「人類は、金を掘らせるために宇宙人が作った」。アヌンナキをめぐる説は、そんな強い一文で広がった。元になった古代メソポタミア神話には、神々が労働を任せるために人間を作る話がある。ただし、そこに遺伝子操作、金鉱山、未発見惑星を加えたのは、20世紀の作家ゼカリア・シッチンによる独自解釈だ。
古代神話に書かれていること
メソポタミアの『アトラハシス叙事詩』などには、神々の労働と人間創造を結びつける物語がある。下位の神々が重い労働に反発し、上位の神々が粘土と神の血を使って人間を作り、仕事を担わせるという筋だ。
これは、神々と人間の関係や、なぜ人間が働くのかを説明する創世神話として伝わった。現代科学の実験記録ではない。粘土と血という表現を、そのまま生物学の材料や遺伝子操作の手順として読む根拠も示されていない。

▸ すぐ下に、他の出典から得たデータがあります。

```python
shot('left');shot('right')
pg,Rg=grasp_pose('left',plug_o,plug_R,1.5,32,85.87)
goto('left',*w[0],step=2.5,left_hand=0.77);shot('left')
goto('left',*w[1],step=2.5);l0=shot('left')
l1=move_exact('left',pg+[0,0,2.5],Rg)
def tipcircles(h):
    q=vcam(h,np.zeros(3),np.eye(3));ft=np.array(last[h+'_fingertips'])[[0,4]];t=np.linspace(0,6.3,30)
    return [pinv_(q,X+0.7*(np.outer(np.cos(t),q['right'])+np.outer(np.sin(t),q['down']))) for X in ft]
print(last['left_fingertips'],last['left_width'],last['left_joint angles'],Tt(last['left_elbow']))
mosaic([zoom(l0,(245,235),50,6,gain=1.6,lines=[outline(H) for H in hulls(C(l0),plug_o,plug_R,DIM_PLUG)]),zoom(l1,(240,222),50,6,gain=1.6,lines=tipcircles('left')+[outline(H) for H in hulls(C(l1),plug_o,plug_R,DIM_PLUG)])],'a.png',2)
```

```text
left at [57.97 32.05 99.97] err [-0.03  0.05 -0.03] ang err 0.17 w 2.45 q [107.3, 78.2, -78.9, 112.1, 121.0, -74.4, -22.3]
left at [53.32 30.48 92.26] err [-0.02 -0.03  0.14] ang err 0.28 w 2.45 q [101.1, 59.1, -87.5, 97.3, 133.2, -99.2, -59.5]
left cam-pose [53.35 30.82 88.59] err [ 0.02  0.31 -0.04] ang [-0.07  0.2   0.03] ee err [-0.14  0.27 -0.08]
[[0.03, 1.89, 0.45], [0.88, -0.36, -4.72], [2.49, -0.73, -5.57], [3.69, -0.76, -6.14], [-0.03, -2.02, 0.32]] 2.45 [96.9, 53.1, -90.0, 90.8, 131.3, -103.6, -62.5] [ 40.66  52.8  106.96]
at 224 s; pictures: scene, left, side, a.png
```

アヌンナキは、古代メソポタミアの神々を指す名として登場する。神話上の存在が記されていること自体は事実だが、「天から来た神」というイメージだけで、別の惑星から宇宙船で来た生命体だったことにはならない。
古代の人々が神を空や天と結びつけたことと、地球外生命が実際に訪れたことは別の話だ。ここを一気につなげたのが、後の古代宇宙飛行士説だった。
シッチンが作った宇宙人の物語
ゼカリア・シッチンは、1976年の著書『第12の惑星』で、シュメールの粘土板を独自に読み直した。彼の説では、ニビルという未発見の惑星からアヌンナキが地球へ来て、金を採掘する労働力を必要とした。そのため、自分たちの遺伝子と原人を組み合わせ、現代人を作ったという。
神の血と粘土から人間を作る古代神話を、異星人による遺伝子操作の記録へ置き換えたわけだ。神々の反乱は労働争議、神による創造はバイオ技術、天上の世界は宇宙の惑星という具合に、神話の要素がSF的な歴史へ読み替えられた。

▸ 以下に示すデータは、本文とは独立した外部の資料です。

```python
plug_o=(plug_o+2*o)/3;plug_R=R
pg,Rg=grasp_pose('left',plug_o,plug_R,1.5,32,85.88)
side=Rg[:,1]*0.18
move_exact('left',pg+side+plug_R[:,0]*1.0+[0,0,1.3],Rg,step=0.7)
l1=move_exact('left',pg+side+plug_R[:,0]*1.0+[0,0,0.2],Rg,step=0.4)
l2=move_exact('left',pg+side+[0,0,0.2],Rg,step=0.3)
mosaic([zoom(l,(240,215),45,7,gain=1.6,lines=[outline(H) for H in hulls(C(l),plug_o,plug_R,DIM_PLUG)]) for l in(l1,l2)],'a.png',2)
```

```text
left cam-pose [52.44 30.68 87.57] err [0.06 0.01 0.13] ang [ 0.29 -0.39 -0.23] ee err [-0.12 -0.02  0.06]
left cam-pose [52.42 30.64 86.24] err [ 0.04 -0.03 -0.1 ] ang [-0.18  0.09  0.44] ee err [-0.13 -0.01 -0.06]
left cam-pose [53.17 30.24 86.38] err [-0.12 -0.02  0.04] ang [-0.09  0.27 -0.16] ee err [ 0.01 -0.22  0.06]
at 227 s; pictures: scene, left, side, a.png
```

この説は、古代文書に隠された事実を解読したように見える。でも、ニビル、金採掘、遺伝子交配という一連の筋書きが、元の神話にそのまま書かれているわけではない。シッチンの物語に合うよう、言葉の意味を広げた部分が大きいと批判されている。
「アヌンナキは天から降りた者」という説明も、語の意味を宇宙人へ直結させたものだ。古代語の一語を現代の宇宙概念へ置き換えるには、文脈やほかの用例による裏づけが必要になる。
学術研究は宇宙人説を支持していない
シュメール語や古代メソポタミアを研究する立場からは、シッチンの翻訳や解釈に問題があると指摘されている。原文の語を自説に合わせて訳し、神話の比喩を歴史上の出来事として扱っているという批判だ。
現在のアッシリオロジー、つまり古代メソポタミア研究では、アヌンナキを異星人とする説は支持されていない。人類が異星人の遺伝子操作で作られたことを示す考古資料や生物学的証拠も、この説からは提示されていない。
懐疑的な立場からは、シッチンの著作は科学ではなくSFに近いと評されてきた。ここで大事なのは、神話そのものを否定することではない。古代の創世神話として読むことと、科学的事実の記録として読むことを分けることだ。
アヌンナキの粘土板が実在するから宇宙人説も実在する、とは言えない。実在するのは古代の文書で、宇宙人説はその文書へ20世紀の発想を重ねた解釈になる。
現代でも説が作り直されている
シッチンの死後も、アヌンナキ説を扱う本や動画は作られている。ヘザー・リンの著作は、秘密結社への調査や機密解除文書を手がかりに、この説を肯定的に検討すると紹介されている。古代宇宙飛行士説で知られるエーリッヒ・フォン・デニケンも評価したという。
ただし、秘密結社へ入ったことや機密文書を読んだという紹介だけでは、古代の異星人を証明できない。どの文書の、どの記述が、考古学や遺伝学の証拠とつながるのかを示す必要がある。そうした具体的な裏づけは、ここで確認できる材料には含まれていない。
この説が長く残る理由の一つは、古代神話そのものが強い物語を持っていることだ。人間はなぜ作られ、なぜ働くのか。神話が投げかけた問いを、現代人が宇宙人や遺伝子工学の言葉で読み替えている。
アヌンナキは古代神話の神々だ。異星人だったという話はシッチン以降の疑似歴史で、確認された事実ではない。その線を引けば、宇宙人説に引っ張られず、元のメソポタミア神話が持つおもしろさへ戻ることができる。